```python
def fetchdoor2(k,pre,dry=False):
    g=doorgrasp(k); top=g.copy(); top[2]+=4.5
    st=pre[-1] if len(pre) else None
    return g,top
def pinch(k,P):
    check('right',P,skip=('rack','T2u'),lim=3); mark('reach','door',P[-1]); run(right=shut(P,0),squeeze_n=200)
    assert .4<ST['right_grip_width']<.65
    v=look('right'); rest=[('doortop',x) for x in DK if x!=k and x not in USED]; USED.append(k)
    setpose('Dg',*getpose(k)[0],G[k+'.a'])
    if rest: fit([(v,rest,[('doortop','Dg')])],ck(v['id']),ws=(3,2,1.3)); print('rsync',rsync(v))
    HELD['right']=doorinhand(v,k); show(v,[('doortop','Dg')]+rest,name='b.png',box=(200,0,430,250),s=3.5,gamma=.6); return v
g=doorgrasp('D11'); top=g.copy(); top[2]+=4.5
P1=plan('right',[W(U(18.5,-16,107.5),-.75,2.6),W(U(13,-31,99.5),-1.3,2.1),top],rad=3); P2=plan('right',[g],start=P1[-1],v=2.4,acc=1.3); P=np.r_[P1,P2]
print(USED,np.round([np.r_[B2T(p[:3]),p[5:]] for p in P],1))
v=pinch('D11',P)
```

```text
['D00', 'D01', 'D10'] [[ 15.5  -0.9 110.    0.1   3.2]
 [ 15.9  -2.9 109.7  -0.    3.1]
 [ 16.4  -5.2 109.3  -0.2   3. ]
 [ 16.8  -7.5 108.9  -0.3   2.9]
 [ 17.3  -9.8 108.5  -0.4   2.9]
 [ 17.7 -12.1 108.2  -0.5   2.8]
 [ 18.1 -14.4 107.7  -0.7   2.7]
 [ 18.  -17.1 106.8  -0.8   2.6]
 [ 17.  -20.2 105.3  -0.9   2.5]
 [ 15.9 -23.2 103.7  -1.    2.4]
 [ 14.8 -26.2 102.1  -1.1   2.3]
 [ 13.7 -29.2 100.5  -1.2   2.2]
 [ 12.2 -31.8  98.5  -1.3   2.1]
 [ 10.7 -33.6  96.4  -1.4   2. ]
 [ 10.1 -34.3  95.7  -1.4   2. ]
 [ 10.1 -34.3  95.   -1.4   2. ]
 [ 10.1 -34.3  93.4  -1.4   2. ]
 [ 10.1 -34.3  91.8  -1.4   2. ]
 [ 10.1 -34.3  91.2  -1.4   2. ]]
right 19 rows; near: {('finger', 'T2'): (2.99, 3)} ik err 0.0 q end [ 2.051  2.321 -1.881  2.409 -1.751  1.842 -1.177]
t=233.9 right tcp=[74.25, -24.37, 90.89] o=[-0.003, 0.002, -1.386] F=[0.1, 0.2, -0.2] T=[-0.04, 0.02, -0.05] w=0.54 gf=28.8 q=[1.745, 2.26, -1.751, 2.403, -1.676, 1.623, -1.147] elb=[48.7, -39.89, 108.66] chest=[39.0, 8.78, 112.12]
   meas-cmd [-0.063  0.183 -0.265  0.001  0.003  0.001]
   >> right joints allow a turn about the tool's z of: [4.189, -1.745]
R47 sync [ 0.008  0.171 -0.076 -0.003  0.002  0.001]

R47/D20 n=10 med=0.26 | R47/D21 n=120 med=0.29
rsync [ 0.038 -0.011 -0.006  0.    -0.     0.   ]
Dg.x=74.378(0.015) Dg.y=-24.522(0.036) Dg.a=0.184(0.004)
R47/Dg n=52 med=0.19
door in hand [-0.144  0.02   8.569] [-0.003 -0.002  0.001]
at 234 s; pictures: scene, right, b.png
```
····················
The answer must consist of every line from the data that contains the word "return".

    return g,top
    HELD['right']=doorinhand(v,k); show(v,[('doortop','Dg')]+rest,name='b.png',box=(200,0,430,250),s=3.5,gamma=.6); return v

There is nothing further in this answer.